Lo dejé aparcado en la estantería de los autores a los que algún día regresaremos y me olvidé de su nombre. Aquella prosa exuberante, que apenas servía para embellecer pobreza intelectual y novelas a medio construir, rebosaba vacío. Antes, había devorado Leyenda del César Visionario, una obra-borrador a la que me aproximé con la calentura nostálgica del marinero golfo que se despide unos meses de su pánfila amante. Podría haber sido una obra maestra, si lo hubiese trabajado más.

Tuvieron que transcurrir tres o cuatro años para que volviese a abrir otro libro suyo. Por el medio, descubrí que su madre era de Valencia de don Juan y que el escritor pasó allí sus primeros años, en ese pueblo mesetario y apacible que es también el mío. Regresé luego a algunas de sus obras -como supe siempre que ocurriría- y encontré de nuevo en sus páginas al maestro lírico y socarrón que años atrás había buscado bajo su nombre.

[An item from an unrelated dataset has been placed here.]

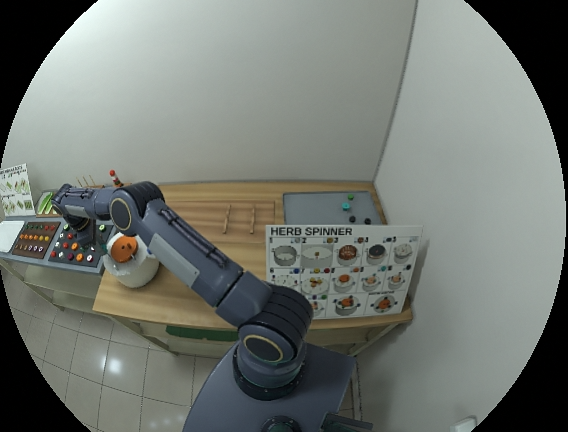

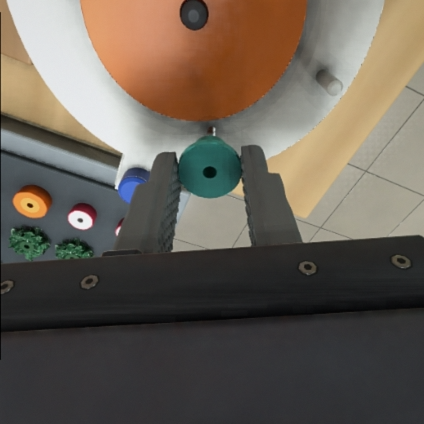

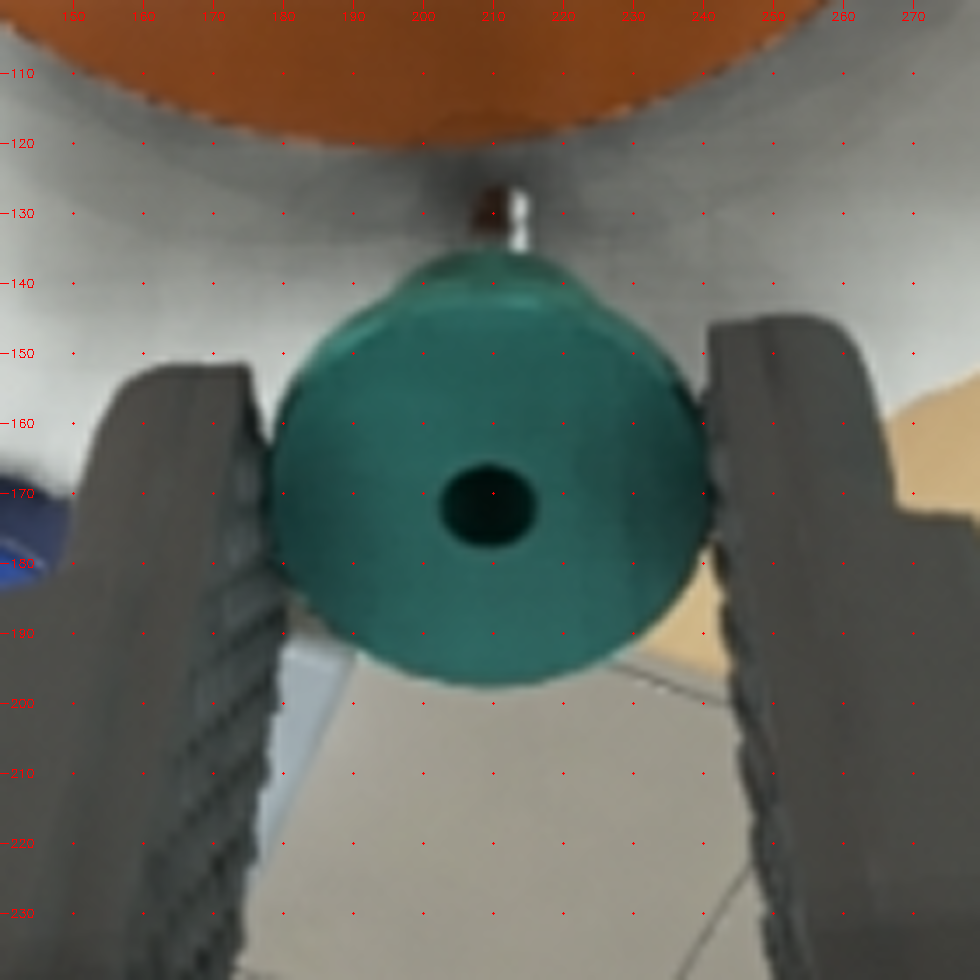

Creo que títulos como Las palabras de la Tribu; Lorca, poeta maldito; La noche que llegué al café Gijón; sus libros sobre los dos Ramones (Valle-Inclán y Gómez de la Serna) o sus dos series del Diario de un snob, resisten con holgura el paso del tiempo.

Ahora bien, nada de esto obsta para que intelectualmente continúe pareciéndome un gilí, un frívolo, un mal chisguete.